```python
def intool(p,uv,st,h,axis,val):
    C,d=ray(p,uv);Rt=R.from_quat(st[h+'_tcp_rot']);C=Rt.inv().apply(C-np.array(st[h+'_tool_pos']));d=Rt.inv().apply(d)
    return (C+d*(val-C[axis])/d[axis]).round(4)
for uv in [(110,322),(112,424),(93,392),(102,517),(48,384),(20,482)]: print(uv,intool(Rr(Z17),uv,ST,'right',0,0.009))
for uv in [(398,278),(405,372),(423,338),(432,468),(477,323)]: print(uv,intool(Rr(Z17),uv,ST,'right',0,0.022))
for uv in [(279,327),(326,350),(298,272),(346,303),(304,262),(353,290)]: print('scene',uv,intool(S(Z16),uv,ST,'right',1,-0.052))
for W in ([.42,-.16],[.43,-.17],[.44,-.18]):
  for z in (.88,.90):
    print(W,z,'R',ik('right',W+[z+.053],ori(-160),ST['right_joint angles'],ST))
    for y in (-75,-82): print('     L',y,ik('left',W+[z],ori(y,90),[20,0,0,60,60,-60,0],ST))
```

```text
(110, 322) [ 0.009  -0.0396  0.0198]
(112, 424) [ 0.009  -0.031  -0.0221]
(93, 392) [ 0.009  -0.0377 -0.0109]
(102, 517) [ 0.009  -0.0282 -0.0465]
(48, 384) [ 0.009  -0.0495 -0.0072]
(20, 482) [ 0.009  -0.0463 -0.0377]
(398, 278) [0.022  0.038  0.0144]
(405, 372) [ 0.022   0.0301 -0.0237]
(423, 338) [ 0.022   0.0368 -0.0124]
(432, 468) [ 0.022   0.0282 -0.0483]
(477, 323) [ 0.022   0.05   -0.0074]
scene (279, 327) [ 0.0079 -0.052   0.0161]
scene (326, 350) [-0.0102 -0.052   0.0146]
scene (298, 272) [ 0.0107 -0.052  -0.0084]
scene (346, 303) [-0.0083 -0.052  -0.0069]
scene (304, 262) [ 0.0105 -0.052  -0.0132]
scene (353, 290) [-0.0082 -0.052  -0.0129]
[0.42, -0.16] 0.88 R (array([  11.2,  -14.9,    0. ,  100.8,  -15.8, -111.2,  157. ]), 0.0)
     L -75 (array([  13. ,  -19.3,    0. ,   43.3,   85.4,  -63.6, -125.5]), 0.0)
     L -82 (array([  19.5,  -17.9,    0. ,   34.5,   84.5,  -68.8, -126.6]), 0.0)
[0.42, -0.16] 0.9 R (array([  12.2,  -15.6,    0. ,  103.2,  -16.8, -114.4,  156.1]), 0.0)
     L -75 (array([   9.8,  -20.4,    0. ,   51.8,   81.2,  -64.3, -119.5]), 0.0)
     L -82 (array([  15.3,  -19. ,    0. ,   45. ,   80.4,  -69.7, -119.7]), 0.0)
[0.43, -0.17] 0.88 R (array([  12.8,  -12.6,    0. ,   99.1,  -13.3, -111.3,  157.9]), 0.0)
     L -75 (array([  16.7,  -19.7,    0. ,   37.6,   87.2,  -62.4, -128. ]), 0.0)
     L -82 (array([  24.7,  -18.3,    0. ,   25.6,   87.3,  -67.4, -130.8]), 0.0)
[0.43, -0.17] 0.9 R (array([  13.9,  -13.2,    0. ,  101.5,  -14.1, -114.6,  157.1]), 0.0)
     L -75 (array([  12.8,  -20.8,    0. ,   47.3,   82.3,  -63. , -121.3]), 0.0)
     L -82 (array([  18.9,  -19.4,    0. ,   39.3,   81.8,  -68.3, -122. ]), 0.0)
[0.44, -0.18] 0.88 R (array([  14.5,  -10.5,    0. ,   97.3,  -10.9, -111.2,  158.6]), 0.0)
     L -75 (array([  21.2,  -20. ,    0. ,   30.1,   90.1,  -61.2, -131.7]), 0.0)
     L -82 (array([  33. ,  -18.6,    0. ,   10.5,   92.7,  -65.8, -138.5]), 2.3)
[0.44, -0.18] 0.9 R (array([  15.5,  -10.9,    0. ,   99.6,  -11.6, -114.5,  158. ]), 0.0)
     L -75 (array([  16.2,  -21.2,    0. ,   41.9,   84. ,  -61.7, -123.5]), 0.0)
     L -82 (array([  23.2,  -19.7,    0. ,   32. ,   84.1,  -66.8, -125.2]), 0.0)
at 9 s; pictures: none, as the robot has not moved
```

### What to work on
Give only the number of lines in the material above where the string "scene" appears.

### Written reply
7